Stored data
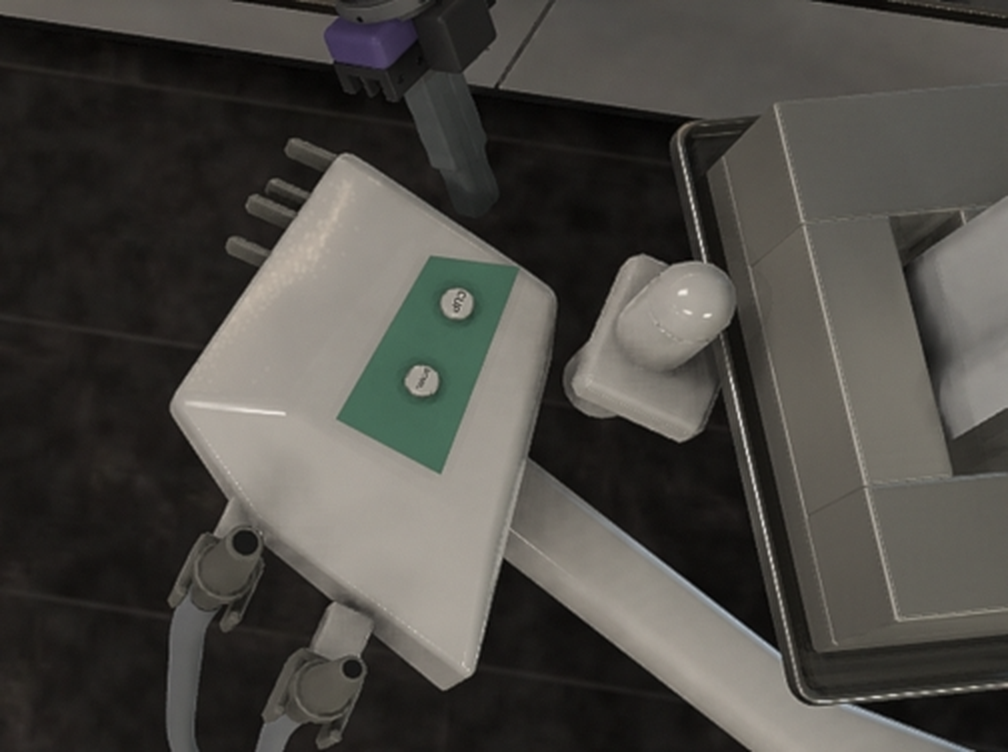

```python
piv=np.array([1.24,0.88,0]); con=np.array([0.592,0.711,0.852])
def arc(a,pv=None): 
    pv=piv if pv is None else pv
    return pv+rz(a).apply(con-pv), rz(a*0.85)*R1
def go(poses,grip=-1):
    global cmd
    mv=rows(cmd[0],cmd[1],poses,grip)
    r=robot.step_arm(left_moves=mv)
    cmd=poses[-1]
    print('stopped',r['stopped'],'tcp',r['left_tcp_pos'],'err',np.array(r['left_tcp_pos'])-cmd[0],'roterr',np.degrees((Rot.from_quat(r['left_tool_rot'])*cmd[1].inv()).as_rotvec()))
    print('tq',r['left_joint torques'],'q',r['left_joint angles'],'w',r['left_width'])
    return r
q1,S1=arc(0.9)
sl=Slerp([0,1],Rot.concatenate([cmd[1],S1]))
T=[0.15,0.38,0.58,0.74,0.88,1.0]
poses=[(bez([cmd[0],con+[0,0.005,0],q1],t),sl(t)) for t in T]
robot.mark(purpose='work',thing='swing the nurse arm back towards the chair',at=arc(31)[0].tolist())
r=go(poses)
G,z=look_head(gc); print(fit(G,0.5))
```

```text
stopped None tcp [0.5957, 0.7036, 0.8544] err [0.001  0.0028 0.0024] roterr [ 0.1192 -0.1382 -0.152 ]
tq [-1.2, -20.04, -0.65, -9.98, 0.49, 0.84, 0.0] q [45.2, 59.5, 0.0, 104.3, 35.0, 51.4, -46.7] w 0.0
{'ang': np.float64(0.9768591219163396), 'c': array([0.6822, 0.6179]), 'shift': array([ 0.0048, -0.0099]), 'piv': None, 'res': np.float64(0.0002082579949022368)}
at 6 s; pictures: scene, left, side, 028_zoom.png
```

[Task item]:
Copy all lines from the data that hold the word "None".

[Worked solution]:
def arc(a,pv=None): 
    pv=piv if pv is None else pv
stopped None tcp [0.5957, 0.7036, 0.8544] err [0.001  0.0028 0.0024] roterr [ 0.1192 -0.1382 -0.152 ]
{'ang': np.float64(0.9768591219163396), 'c': array([0.6822, 0.6179]), 'shift': array([ 0.0048, -0.0099]), 'piv': None, 'res': np.float64(0.0002082579949022368)}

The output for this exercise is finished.